A Man Who Can Teach Us Much About Gratitude

“No onight2ane is as capable of gratitude as one who has emerged from the kingdom of night. We know that every moment is a moment of grace, every hour an offering; not to share them would mean to betray them. Our lives no longer belong to us alone; they belong to all those who need us desperately.”

~ Elie Wiesel

These words spoken by a Jewish man born in the Carpathian Mountains of Romania. He was deported by the Hungarian government to Auschwitz with his family at 15. His mother and youngest sister were murdered immediately while he and his father remained and labored at Auschwitz. They were later moved to Buchenwald where he helplessly listened as his father was beaten to death.  When the camp was liberated in April 1945 he was 16 1/2 years old.  

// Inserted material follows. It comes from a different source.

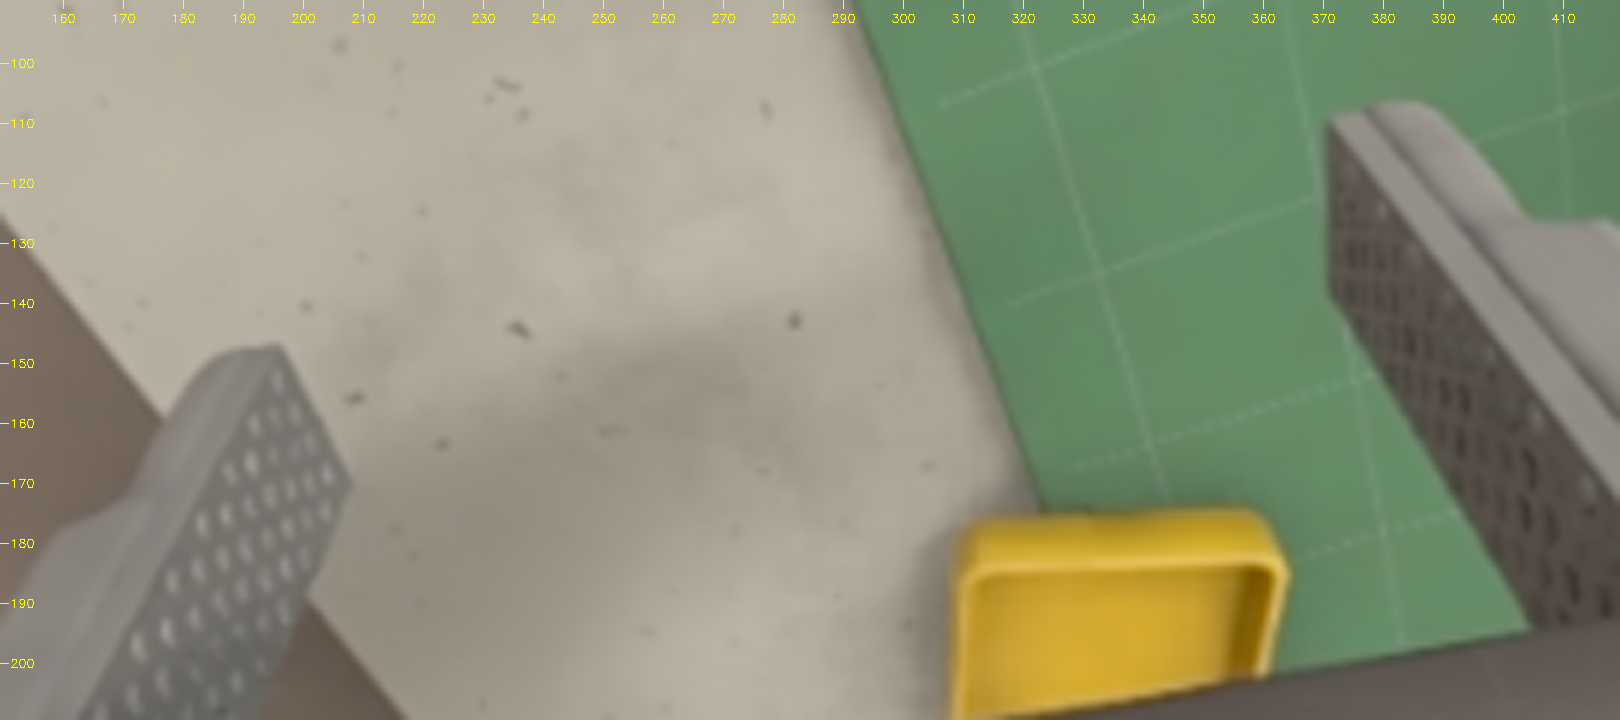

Elie Wiesel spent the rest of his life fighting against injustice and man’s inhumanity to his fellow man. In 1986 he was awarded the Nobel Peace Prize. Along with the quote above in his acceptance speech he says:

“I remember: it happened yesterday or eternities ago. A young Jewish boy discovered the kingdom of night. I remember his bewilderment, I remember his anguish. It all happened so fast. The ghetto. The deportation. The sealed cattle car. The fiery altar upon which the history of our people and the future of mankind were meant to be sacrificed”

In his 1999 book “Perils  of Indifference,” he says;

“Gratitude is a word that I cherish. Gratitude is what defines the happiness and humanity of the human being.”